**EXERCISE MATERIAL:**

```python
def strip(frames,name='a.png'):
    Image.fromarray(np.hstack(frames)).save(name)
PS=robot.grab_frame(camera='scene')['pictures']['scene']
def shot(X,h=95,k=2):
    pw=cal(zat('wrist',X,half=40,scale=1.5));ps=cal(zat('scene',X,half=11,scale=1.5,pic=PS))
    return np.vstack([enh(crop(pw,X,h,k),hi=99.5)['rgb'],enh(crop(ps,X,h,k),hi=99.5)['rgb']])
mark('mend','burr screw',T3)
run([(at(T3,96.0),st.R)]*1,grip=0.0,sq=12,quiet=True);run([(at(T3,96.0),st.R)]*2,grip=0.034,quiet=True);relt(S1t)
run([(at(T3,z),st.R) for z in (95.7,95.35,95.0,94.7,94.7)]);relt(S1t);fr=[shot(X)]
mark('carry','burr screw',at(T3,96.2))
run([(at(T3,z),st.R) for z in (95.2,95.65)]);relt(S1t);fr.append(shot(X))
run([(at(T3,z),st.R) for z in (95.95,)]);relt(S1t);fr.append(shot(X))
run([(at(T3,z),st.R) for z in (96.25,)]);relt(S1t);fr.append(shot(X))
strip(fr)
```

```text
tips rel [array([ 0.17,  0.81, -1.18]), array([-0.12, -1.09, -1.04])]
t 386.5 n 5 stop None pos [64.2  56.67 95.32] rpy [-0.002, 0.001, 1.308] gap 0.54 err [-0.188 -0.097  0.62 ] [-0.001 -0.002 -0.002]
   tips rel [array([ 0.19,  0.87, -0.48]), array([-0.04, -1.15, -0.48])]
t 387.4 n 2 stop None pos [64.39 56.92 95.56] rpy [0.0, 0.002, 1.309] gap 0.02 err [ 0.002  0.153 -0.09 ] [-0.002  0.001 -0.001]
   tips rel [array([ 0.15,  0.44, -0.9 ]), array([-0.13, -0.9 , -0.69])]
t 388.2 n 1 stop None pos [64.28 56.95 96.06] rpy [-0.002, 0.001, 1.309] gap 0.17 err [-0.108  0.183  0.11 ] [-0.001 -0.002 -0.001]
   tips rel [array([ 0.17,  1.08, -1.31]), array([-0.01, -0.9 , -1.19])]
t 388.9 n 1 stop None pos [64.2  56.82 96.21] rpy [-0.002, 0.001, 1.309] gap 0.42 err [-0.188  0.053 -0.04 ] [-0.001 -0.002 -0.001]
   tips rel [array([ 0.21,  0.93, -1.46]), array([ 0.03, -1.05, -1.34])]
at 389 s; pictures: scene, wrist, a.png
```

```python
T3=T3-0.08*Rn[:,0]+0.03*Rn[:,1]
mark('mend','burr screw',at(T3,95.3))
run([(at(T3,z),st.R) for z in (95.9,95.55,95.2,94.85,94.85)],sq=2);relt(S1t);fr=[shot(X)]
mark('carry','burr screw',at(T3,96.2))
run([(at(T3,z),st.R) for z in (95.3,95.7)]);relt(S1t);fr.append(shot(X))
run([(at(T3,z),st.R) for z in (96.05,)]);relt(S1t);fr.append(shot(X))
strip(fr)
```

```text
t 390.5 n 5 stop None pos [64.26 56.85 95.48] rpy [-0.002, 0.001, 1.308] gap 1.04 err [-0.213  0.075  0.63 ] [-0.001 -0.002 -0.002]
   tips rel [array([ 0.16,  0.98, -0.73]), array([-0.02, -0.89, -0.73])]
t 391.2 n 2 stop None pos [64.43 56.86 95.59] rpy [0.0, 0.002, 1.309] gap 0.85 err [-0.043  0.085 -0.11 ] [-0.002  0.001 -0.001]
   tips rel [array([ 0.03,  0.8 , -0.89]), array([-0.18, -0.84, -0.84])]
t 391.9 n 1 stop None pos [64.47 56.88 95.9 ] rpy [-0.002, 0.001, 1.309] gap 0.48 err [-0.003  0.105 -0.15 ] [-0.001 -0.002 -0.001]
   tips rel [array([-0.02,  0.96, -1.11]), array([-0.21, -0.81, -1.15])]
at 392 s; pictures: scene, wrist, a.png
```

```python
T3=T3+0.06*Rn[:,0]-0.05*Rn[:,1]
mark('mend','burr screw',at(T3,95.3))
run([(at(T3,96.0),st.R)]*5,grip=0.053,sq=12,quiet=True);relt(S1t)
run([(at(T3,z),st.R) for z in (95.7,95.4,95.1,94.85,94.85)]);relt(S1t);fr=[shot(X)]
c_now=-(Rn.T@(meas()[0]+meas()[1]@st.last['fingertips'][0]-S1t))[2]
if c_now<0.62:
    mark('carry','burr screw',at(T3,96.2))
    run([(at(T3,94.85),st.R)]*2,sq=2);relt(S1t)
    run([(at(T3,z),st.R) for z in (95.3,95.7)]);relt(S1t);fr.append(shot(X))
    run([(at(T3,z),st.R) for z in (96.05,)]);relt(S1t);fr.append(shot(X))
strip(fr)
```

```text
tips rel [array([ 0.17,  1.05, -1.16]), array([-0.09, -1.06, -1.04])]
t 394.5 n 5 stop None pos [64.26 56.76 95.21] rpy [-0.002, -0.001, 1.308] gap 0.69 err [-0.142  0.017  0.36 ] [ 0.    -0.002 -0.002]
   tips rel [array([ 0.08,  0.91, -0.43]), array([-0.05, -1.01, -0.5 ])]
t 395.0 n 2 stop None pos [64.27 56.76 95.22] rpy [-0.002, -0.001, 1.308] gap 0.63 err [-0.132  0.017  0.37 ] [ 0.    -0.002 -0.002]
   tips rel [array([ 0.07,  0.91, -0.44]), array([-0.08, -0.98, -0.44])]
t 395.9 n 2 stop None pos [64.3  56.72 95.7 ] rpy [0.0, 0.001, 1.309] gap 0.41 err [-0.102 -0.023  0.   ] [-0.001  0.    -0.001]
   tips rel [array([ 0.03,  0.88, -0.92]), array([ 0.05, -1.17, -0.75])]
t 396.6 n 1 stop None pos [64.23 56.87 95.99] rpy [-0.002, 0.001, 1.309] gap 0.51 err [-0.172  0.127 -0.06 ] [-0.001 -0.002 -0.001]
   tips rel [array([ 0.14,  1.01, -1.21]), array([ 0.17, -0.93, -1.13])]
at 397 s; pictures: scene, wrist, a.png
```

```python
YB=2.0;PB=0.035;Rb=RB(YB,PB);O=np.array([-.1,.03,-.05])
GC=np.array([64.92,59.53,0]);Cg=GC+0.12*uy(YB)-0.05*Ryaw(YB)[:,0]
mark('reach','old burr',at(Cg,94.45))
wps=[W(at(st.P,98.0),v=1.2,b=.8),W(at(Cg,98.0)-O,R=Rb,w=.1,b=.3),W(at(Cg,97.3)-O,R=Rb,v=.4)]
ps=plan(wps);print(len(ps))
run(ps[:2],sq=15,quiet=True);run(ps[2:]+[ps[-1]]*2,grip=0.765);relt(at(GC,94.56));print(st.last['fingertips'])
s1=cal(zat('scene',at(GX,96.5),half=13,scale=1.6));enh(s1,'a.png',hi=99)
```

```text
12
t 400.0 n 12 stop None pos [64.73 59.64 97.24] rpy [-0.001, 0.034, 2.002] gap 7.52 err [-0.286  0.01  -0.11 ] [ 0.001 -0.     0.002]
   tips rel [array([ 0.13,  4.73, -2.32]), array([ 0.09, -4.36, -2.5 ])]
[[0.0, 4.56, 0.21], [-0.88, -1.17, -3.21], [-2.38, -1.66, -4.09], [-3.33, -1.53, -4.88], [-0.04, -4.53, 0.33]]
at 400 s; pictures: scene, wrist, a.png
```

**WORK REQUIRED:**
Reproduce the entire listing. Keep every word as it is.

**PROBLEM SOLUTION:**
```python
def strip(frames,name='a.png'):
    Image.fromarray(np.hstack(frames)).save(name)
PS=robot.grab_frame(camera='scene')['pictures']['scene']
def shot(X,h=95,k=2):
    pw=cal(zat('wrist',X,half=40,scale=1.5));ps=cal(zat('scene',X,half=11,scale=1.5,pic=PS))
    return np.vstack([enh(crop(pw,X,h,k),hi=99.5)['rgb'],enh(crop(ps,X,h,k),hi=99.5)['rgb']])
mark('mend','burr screw',T3)
run([(at(T3,96.0),st.R)]*1,grip=0.0,sq=12,quiet=True);run([(at(T3,96.0),st.R)]*2,grip=0.034,quiet=True);relt(S1t)
run([(at(T3,z),st.R) for z in (95.7,95.35,95.0,94.7,94.7)]);relt(S1t);fr=[shot(X)]
mark('carry','burr screw',at(T3,96.2))
run([(at(T3,z),st.R) for z in (95.2,95.65)]);relt(S1t);fr.append(shot(X))
run([(at(T3,z),st.R) for z in (95.95,)]);relt(S1t);fr.append(shot(X))
run([(at(T3,z),st.R) for z in (96.25,)]);relt(S1t);fr.append(shot(X))
strip(fr)
```

```text
tips rel [array([ 0.17,  0.81, -1.18]), array([-0.12, -1.09, -1.04])]
t 386.5 n 5 stop None pos [64.2  56.67 95.32] rpy [-0.002, 0.001, 1.308] gap 0.54 err [-0.188 -0.097  0.62 ] [-0.001 -0.002 -0.002]
   tips rel [array([ 0.19,  0.87, -0.48]), array([-0.04, -1.15, -0.48])]
t 387.4 n 2 stop None pos [64.39 56.92 95.56] rpy [0.0, 0.002, 1.309] gap 0.02 err [ 0.002  0.153 -0.09 ] [-0.002  0.001 -0.001]
   tips rel [array([ 0.15,  0.44, -0.9 ]), array([-0.13, -0.9 , -0.69])]
t 388.2 n 1 stop None pos [64.28 56.95 96.06] rpy [-0.002, 0.001, 1.309] gap 0.17 err [-0.108  0.183  0.11 ] [-0.001 -0.002 -0.001]
   tips rel [array([ 0.17,  1.08, -1.31]), array([-0.01, -0.9 , -1.19])]
t 388.9 n 1 stop None pos [64.2  56.82 96.21] rpy [-0.002, 0.001, 1.309] gap 0.42 err [-0.188  0.053 -0.04 ] [-0.001 -0.002 -0.001]
   tips rel [array([ 0.21,  0.93, -1.46]), array([ 0.03, -1.05, -1.34])]
at 389 s; pictures: scene, wrist, a.png
```

```python
T3=T3-0.08*Rn[:,0]+0.03*Rn[:,1]
mark('mend','burr screw',at(T3,95.3))
run([(at(T3,z),st.R) for z in (95.9,95.55,95.2,94.85,94.85)],sq=2);relt(S1t);fr=[shot(X)]
mark('carry','burr screw',at(T3,96.2))
run([(at(T3,z),st.R) for z in (95.3,95.7)]);relt(S1t);fr.append(shot(X))
run([(at(T3,z),st.R) for z in (96.05,)]);relt(S1t);fr.append(shot(X))
strip(fr)
```

```text
t 390.5 n 5 stop None pos [64.26 56.85 95.48] rpy [-0.002, 0.001, 1.308] gap 1.04 err [-0.213  0.075  0.63 ] [-0.001 -0.002 -0.002]
   tips rel [array([ 0.16,  0.98, -0.73]), array([-0.02, -0.89, -0.73])]
t 391.2 n 2 stop None pos [64.43 56.86 95.59] rpy [0.0, 0.002, 1.309] gap 0.85 err [-0.043  0.085 -0.11 ] [-0.002  0.001 -0.001]
   tips rel [array([ 0.03,  0.8 , -0.89]), array([-0.18, -0.84, -0.84])]
t 391.9 n 1 stop None pos [64.47 56.88 95.9 ] rpy [-0.002, 0.001, 1.309] gap 0.48 err [-0.003  0.105 -0.15 ] [-0.001 -0.002 -0.001]
   tips rel [array([-0.02,  0.96, -1.11]), array([-0.21, -0.81, -1.15])]
at 392 s; pictures: scene, wrist, a.png
```

```python
T3=T3+0.06*Rn[:,0]-0.05*Rn[:,1]
mark('mend','burr screw',at(T3,95.3))
run([(at(T3,96.0),st.R)]*5,grip=0.053,sq=12,quiet=True);relt(S1t)
run([(at(T3,z),st.R) for z in (95.7,95.4,95.1,94.85,94.85)]);relt(S1t);fr=[shot(X)]
c_now=-(Rn.T@(meas()[0]+meas()[1]@st.last['fingertips'][0]-S1t))[2]
if c_now<0.62:
    mark('carry','burr screw',at(T3,96.2))
    run([(at(T3,94.85),st.R)]*2,sq=2);relt(S1t)
    run([(at(T3,z),st.R) for z in (95.3,95.7)]);relt(S1t);fr.append(shot(X))
    run([(at(T3,z),st.R) for z in (96.05,)]);relt(S1t);fr.append(shot(X))
strip(fr)
```

```text
tips rel [array([ 0.17,  1.05, -1.16]), array([-0.09, -1.06, -1.04])]
t 394.5 n 5 stop None pos [64.26 56.76 95.21] rpy [-0.002, -0.001, 1.308] gap 0.69 err [-0.142  0.017  0.36 ] [ 0.    -0.002 -0.002]
   tips rel [array([ 0.08,  0.91, -0.43]), array([-0.05, -1.01, -0.5 ])]
t 395.0 n 2 stop None pos [64.27 56.76 95.22] rpy [-0.002, -0.001, 1.308] gap 0.63 err [-0.132  0.017  0.37 ] [ 0.    -0.002 -0.002]
   tips rel [array([ 0.07,  0.91, -0.44]), array([-0.08, -0.98, -0.44])]
t 395.9 n 2 stop None pos [64.3  56.72 95.7 ] rpy [0.0, 0.001, 1.309] gap 0.41 err [-0.102 -0.023  0.   ] [-0.001  0.    -0.001]
   tips rel [array([ 0.03,  0.88, -0.92]), array([ 0.05, -1.17, -0.75])]
t 396.6 n 1 stop None pos [64.23 56.87 95.99] rpy [-0.002, 0.001, 1.309] gap 0.51 err [-0.172  0.127 -0.06 ] [-0.001 -0.002 -0.001]
   tips rel [array([ 0.14,  1.01, -1.21]), array([ 0.17, -0.93, -1.13])]
at 397 s; pictures: scene, wrist, a.png
```

```python
YB=2.0;PB=0.035;Rb=RB(YB,PB);O=np.array([-.1,.03,-.05])
GC=np.array([64.92,59.53,0]);Cg=GC+0.12*uy(YB)-0.05*Ryaw(YB)[:,0]
mark('reach','old burr',at(Cg,94.45))
wps=[W(at(st.P,98.0),v=1.2,b=.8),W(at(Cg,98.0)-O,R=Rb,w=.1,b=.3),W(at(Cg,97.3)-O,R=Rb,v=.4)]
ps=plan(wps);print(len(ps))
run(ps[:2],sq=15,quiet=True);run(ps[2:]+[ps[-1]]*2,grip=0.765);relt(at(GC,94.56));print(st.last['fingertips'])
s1=cal(zat('scene',at(GX,96.5),half=13,scale=1.6));enh(s1,'a.png',hi=99)
```

```text
12
t 400.0 n 12 stop None pos [64.73 59.64 97.24] rpy [-0.001, 0.034, 2.002] gap 7.52 err [-0.286  0.01  -0.11 ] [ 0.001 -0.     0.002]
   tips rel [array([ 0.13,  4.73, -2.32]), array([ 0.09, -4.36, -2.5 ])]
[[0.0, 4.56, 0.21], [-0.88, -1.17, -3.21], [-2.38, -1.66, -4.09], [-3.33, -1.53, -4.88], [-0.04, -4.53, 0.33]]
at 400 s; pictures: scene, wrist, a.png
```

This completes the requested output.